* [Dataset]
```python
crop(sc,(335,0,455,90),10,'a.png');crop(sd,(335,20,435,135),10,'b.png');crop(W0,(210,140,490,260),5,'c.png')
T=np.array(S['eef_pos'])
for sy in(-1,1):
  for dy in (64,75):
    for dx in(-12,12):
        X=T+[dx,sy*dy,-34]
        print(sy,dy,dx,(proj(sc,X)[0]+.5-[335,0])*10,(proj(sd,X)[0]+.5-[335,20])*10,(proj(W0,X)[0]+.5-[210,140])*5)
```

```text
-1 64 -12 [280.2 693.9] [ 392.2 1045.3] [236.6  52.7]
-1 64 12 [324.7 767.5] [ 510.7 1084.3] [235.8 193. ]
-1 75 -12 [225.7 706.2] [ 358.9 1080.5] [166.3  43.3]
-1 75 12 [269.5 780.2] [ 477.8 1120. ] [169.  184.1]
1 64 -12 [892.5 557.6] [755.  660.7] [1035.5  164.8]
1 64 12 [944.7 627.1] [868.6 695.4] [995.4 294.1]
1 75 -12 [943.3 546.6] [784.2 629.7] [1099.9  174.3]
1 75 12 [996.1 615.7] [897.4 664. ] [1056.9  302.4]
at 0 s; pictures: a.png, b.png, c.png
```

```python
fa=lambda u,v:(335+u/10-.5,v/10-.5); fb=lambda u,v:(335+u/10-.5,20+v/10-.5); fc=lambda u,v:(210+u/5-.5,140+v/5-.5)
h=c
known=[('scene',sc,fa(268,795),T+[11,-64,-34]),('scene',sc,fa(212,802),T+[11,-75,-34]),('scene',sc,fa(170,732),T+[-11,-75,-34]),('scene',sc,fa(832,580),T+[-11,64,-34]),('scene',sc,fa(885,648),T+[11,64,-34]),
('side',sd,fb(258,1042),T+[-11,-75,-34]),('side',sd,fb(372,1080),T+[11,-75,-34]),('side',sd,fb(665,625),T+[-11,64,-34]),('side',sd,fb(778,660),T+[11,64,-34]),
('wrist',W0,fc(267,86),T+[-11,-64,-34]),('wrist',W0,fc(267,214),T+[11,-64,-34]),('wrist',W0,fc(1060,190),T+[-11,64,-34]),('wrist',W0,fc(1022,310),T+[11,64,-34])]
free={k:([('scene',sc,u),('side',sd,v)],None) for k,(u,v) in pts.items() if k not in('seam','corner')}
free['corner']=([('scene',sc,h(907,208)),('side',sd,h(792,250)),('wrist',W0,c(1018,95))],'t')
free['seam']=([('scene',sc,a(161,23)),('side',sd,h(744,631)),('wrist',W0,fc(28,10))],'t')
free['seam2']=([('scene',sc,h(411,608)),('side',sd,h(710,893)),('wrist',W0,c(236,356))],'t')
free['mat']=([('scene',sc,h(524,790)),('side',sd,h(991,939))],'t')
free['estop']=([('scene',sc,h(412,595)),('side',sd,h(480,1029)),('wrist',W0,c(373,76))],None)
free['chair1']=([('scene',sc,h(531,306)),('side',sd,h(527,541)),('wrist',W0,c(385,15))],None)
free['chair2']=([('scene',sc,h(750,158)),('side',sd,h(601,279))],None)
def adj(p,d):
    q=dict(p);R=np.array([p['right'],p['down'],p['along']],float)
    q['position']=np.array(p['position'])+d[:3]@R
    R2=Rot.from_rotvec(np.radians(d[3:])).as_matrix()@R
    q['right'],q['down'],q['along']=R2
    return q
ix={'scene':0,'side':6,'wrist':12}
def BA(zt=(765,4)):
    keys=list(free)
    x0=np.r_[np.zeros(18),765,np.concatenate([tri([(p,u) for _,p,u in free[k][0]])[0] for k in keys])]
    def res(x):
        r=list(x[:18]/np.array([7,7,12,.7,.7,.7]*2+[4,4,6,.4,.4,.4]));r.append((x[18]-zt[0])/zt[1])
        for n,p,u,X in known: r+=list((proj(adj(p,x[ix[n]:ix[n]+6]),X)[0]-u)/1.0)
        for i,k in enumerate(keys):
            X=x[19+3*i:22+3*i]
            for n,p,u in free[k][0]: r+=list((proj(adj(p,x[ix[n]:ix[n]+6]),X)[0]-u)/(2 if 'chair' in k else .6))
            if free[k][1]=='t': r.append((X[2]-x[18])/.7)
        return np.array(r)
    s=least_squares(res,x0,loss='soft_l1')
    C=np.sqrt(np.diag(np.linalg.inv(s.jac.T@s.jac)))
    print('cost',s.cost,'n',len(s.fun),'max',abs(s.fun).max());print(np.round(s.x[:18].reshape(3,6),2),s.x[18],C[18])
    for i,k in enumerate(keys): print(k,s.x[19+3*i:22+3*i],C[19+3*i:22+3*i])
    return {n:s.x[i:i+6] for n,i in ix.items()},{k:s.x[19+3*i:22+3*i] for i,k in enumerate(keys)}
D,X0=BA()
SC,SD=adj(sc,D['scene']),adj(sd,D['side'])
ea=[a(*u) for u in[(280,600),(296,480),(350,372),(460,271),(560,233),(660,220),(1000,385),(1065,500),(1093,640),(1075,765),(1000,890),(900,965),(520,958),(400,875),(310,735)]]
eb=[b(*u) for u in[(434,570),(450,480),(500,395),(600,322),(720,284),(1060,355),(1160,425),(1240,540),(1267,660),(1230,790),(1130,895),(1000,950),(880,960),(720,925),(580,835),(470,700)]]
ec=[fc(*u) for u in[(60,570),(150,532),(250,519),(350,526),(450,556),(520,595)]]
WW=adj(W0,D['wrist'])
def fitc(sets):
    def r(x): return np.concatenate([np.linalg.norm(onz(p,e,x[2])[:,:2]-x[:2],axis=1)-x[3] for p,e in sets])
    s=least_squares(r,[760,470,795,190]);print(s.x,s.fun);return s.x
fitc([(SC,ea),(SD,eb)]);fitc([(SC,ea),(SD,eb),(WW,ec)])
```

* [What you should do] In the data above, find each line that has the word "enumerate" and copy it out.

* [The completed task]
        for i,k in enumerate(keys):
    for i,k in enumerate(keys): print(k,s.x[19+3*i:22+3*i],C[19+3*i:22+3*i])
    return {n:s.x[i:i+6] for n,i in ix.items()},{k:s.x[19+3*i:22+3*i] for i,k in enumerate(keys)}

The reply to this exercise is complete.